Alternatives to Amaze: Maximize Rewards & Minimize Fees
- Use a High-Reward Card Directly for Local Spend: Instead of routing through Amaze, consider using cards that inherently give great rewards for the type of spending you do. Many cards now reward digital payments and online spend generously, so you might not need that extra Amaze layer.

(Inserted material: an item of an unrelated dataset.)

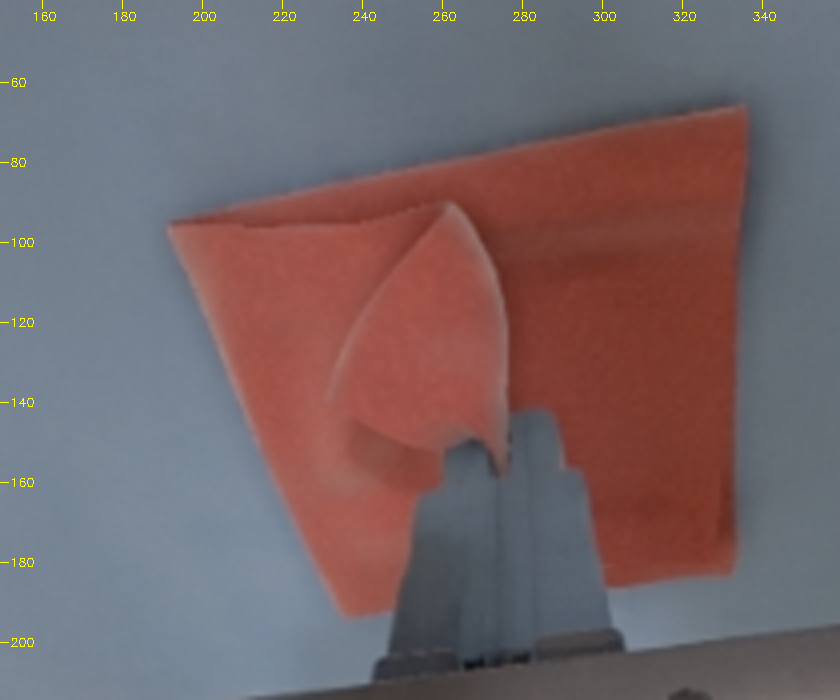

- Opt for Fuss-Free Cashback Cards: A flat-rate cashback credit card might be your best friend. These cards give a flat cashback on all spend, with no category restrictions or minimum spend—and crucially, no extra fees.
- Consider Multi-Currency Wallets for Overseas Spending: If one of your primary uses of Amaze was to save on foreign currency fees during travel, you have alternatives in the form of multi-currency e-wallet cards like YouTrip, Revolut, and Wise.
Conclusion: The End of an Era for Amaze, But Not for Your Rewards
The introduction of a 1% surcharge on all local Amaze transactions is a major shift. While Amaze still holds some value for foreign currency transactions, its appeal for local spending is greatly diminished. Savvy consumers should now explore alternative credit card strategies to maximize rewards without paying unnecessary fees. By staying informed and adapting to these changes, you can continue optimizing your credit card rewards in a post-Amaze world.